The LSTA believes that CLO debt securities that include the right to replace a CLO manager “for cause” or upon its resignation do not constitute “ownership interests” under the Volcker Rule; nevertheless, the trade group notes that there is considerable confusion on the matter, the press release stated. If such rights were deemed to create an ownership interest, banks would be prohibited from acquiring or continuing to hold notes in any CLO that is a covered fund.

 “CLO note holders have very limited rights to replace managers in cases involving a significant breach of the managers’ obligations,” said Elliot Ganz, the LSTA’s general counsel and executive vice president> He said that these types of events “pose clear and direct threats to the interests of note holders and their ability to respond to them is properly viewed as an essential creditor’s right and not an ownership interest.”

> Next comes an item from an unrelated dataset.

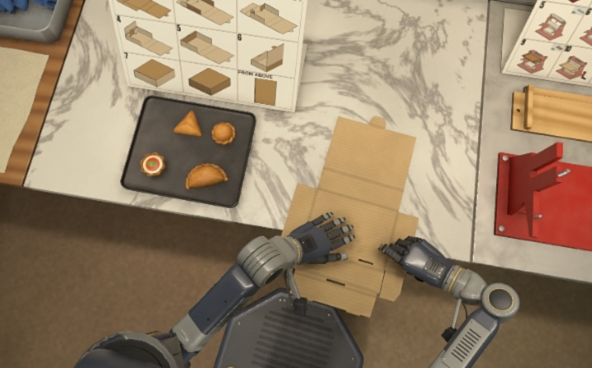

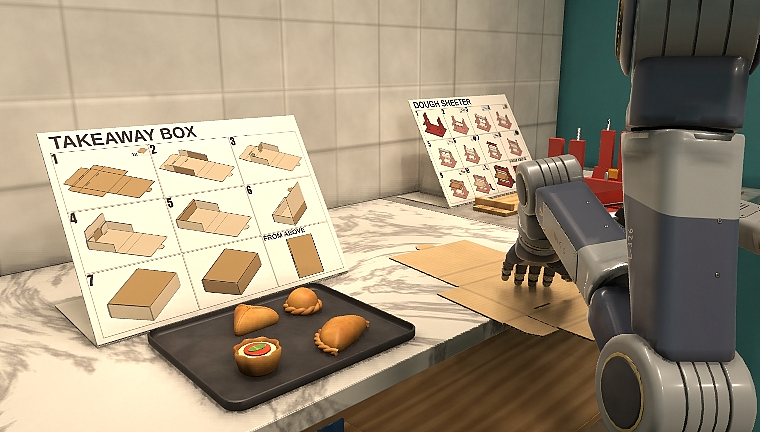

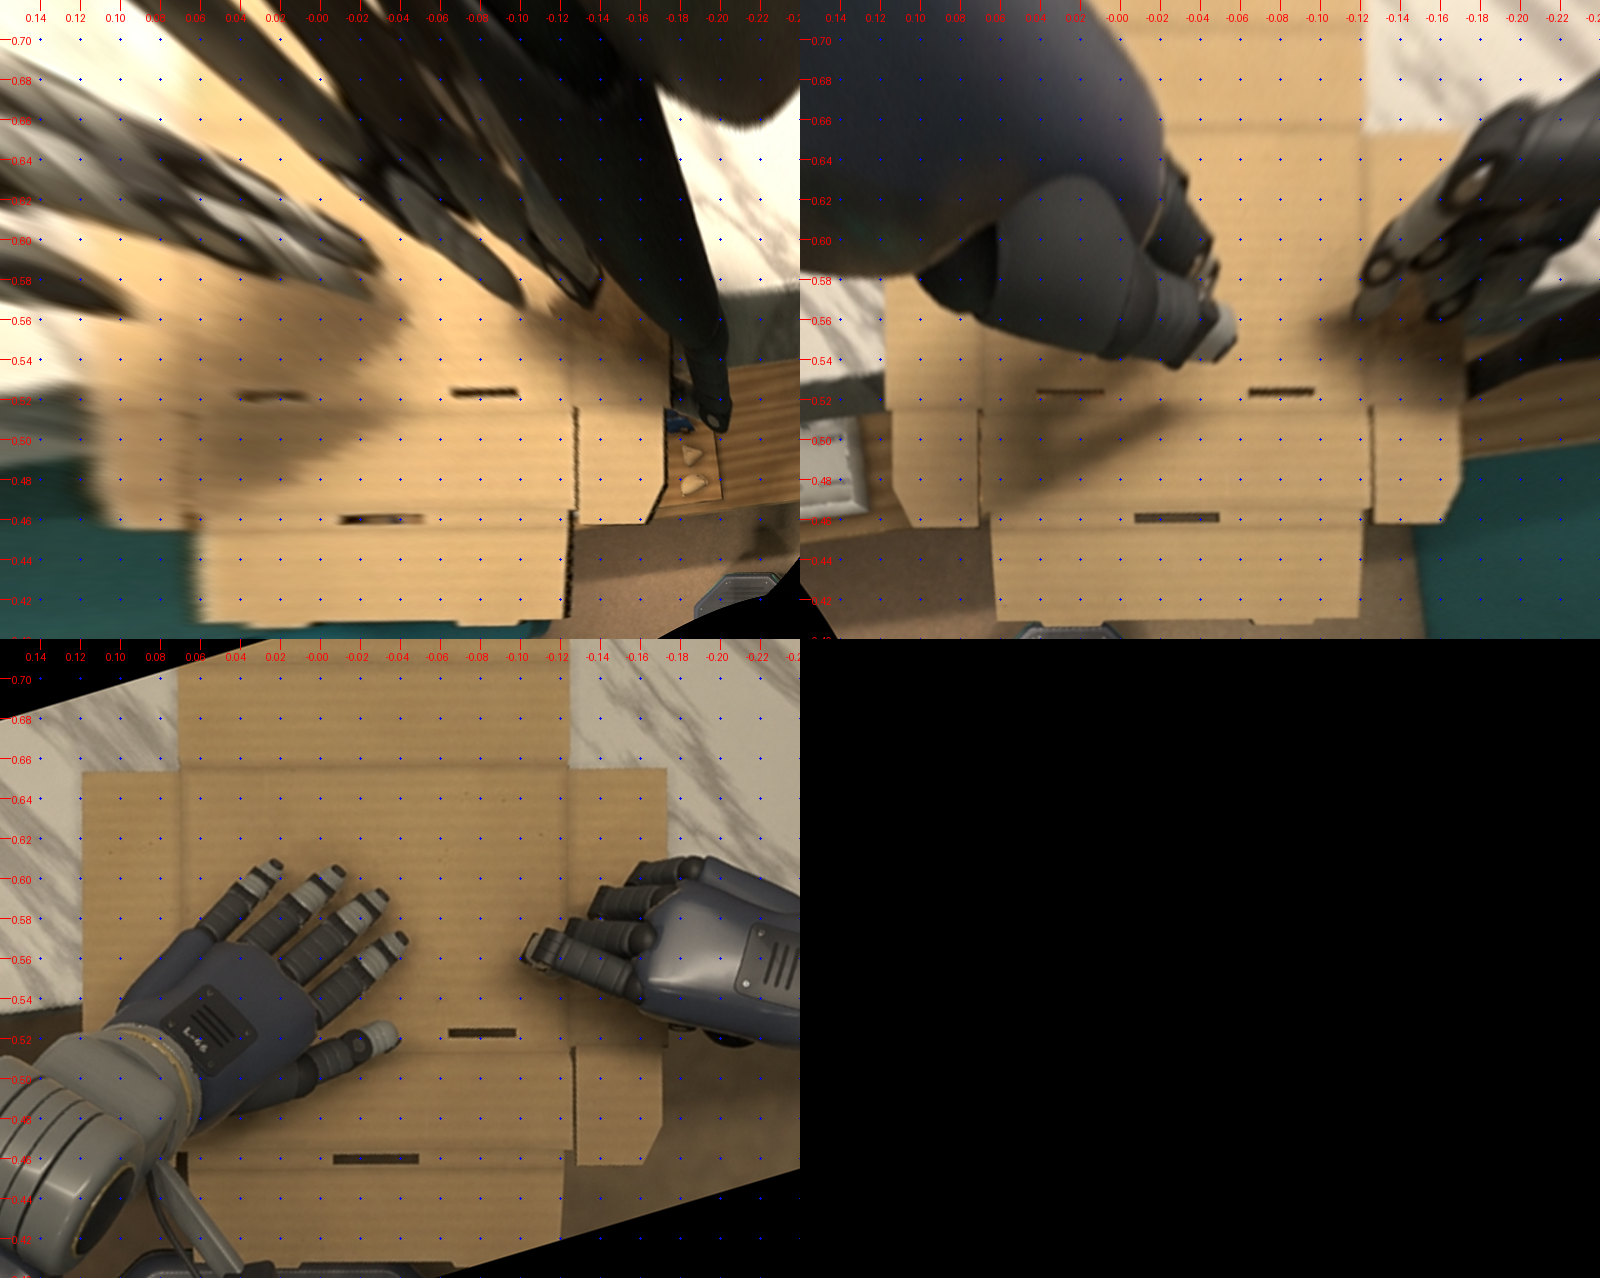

Banks have already recieved -- and rejected -- guidance on the impact of the Volcker Rule on CDOs backed by trust-preferred securities. Ina release dated Dec. 12, regulators specified that banks iwth trust-preferred CDOs do not have to sell such holdings immediately, but can take time to figure out how they can be permitted under the rule.

Camden Fine, president of the Independent Community Bankers of America, called the clarification a "disaster," saying it did nothing to remove the threat of banks having to take significant charge offs of capital at year end.

The Volcker Rule does not go into effect until July 21, 2015; regulators extended the compliance date by an additional year when they finalized the rule.